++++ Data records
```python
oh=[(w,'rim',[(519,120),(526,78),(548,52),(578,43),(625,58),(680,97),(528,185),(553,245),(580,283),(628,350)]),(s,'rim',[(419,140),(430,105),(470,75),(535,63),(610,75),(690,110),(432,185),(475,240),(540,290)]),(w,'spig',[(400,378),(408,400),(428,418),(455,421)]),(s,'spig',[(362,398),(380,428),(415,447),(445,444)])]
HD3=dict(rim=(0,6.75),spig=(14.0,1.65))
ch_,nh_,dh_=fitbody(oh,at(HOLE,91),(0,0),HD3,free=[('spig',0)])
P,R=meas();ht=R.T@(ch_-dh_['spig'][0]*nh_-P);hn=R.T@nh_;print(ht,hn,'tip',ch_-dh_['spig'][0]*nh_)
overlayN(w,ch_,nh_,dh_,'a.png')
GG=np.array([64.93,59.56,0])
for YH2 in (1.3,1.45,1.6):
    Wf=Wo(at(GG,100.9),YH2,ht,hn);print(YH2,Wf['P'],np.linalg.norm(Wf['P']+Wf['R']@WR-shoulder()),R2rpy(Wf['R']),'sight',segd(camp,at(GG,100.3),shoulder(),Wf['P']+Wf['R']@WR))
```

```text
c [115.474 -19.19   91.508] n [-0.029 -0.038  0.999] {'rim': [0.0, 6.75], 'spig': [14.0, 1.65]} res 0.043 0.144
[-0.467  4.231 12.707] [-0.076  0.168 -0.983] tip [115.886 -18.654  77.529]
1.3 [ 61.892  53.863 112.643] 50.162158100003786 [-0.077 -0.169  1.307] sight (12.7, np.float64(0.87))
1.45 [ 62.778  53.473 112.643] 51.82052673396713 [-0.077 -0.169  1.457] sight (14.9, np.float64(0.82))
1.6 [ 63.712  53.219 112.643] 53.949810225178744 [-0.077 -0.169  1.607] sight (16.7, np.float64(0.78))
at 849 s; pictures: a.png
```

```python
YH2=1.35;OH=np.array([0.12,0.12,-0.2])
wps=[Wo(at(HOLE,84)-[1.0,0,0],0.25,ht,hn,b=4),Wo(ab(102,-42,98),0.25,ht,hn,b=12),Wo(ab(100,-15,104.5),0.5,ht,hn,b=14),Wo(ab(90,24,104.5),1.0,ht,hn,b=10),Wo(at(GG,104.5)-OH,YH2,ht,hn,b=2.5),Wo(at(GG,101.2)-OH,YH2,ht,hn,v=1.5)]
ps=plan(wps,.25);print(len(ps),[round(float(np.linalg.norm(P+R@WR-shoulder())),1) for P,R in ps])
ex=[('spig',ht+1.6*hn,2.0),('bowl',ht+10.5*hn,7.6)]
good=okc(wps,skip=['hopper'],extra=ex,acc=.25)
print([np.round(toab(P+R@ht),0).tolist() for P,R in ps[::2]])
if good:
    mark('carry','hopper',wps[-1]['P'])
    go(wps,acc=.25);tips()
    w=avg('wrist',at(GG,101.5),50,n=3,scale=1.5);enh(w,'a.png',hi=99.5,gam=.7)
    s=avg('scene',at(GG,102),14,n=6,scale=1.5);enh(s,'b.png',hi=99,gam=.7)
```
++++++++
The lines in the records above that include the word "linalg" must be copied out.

    Wf=Wo(at(GG,100.9),YH2,ht,hn);print(YH2,Wf['P'],np.linalg.norm(Wf['P']+Wf['R']@WR-shoulder()),R2rpy(Wf['R']),'sight',segd(camp,at(GG,100.3),shoulder(),Wf['P']+Wf['R']@WR))
ps=plan(wps,.25);print(len(ps),[round(float(np.linalg.norm(P+R@WR-shoulder())),1) for P,R in ps])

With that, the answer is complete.